Comparing degrees shows that $\sum_{j=1}^km_i=2015$, where $m_i\geq1$ for all $i$. In particular we already see that $k\leq2015$. Now suppose that $k<2015$. Then there must be a root $\alpha_i$ with multiplicity $m_i>1$ for the equality $\sum_{j=1}^km_i=2015$ to hold. But then the derivative (computed using the product rule) $$\frac{d}{d x}\prod_{j=1}^k(x-\alpha_i)^{m_i}=\sum_{j=1}^k\left(m_i(x-\alpha_j)^{m_i-1}\prod_{\substack{\ell=1\\\ell\neq j}}^k(x-\alpha_\ell)^{m_\ell}\right),$$ has a linear polynomial factor $x-\alpha_i$, so $\alpha_i$ is also a zero of the derivative. But of course the derivative equals $$\frac{d}{d x}(x^{2015}+18)=2015x^{2014},$$ with $0$ as its only zero, which clearly is not a zero of $x^{2015}+18$, a contradiction. Hence $k=2015$, there are $2015$ distinct linear factors of $x^{2015}+18$.

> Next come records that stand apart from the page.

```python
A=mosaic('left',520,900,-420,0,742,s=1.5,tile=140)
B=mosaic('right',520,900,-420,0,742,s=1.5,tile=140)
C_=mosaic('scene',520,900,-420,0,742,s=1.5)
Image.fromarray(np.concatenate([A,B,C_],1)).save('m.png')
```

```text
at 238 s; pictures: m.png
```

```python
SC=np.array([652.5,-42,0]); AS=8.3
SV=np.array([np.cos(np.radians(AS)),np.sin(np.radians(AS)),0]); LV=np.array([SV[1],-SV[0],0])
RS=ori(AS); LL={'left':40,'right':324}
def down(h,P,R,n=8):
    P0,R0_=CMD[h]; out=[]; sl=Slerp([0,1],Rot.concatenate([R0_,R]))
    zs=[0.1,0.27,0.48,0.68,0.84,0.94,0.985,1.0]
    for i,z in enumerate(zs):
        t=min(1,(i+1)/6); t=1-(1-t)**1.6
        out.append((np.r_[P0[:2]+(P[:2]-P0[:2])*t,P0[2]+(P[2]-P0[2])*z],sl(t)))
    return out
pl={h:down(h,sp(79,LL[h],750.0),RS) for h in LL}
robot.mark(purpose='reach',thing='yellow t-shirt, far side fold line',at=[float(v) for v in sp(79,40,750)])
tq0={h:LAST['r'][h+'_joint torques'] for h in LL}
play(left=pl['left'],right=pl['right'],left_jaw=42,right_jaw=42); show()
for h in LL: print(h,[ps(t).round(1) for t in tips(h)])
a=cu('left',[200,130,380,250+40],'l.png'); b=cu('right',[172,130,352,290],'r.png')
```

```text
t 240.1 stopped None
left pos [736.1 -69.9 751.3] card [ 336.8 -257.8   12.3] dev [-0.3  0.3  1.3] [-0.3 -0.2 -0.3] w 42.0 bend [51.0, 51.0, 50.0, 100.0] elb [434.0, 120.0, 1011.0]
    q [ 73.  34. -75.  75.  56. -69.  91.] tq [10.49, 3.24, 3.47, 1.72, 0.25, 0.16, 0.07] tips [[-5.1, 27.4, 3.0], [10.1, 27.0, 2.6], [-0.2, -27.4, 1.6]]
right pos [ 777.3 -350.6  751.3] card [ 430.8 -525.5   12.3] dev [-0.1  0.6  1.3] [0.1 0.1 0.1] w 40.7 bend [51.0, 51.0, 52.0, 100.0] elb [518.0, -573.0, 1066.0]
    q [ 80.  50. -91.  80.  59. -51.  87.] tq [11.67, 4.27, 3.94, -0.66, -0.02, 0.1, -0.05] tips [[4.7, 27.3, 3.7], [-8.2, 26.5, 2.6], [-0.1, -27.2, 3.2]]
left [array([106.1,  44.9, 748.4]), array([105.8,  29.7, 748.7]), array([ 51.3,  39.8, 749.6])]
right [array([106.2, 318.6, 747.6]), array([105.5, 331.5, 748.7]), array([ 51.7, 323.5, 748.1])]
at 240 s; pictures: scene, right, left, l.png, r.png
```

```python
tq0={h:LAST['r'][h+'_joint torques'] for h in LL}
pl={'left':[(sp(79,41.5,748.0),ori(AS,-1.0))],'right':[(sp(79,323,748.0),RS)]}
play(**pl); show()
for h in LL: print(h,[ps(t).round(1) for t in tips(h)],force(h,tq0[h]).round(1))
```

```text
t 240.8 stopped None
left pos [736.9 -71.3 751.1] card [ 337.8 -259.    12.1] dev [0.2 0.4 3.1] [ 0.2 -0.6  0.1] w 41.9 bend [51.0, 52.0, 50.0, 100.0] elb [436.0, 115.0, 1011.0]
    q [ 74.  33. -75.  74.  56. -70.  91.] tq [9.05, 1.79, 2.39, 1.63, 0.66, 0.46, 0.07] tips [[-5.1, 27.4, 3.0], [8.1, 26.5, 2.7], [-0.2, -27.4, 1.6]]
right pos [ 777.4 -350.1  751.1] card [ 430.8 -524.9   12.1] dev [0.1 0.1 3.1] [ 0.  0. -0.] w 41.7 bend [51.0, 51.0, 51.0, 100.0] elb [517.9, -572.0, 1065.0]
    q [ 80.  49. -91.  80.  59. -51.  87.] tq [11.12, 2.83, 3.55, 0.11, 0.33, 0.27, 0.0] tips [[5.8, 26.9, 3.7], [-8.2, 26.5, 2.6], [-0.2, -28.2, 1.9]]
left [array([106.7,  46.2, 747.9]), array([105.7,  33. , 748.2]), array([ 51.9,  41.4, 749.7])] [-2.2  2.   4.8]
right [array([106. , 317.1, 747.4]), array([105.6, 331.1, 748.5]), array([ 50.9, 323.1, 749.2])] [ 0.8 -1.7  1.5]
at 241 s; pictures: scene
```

Now the number of different products is easy to count; every such product is determined by whether it contains the factor $x-\alpha_i$ or not, for each $i$. This yields precisely $2^{2015}$ polynomial factors with leading coefficient $1$, of which only one (corresponding to the empty product) is constant. So the answer is $2^{2015}-1$.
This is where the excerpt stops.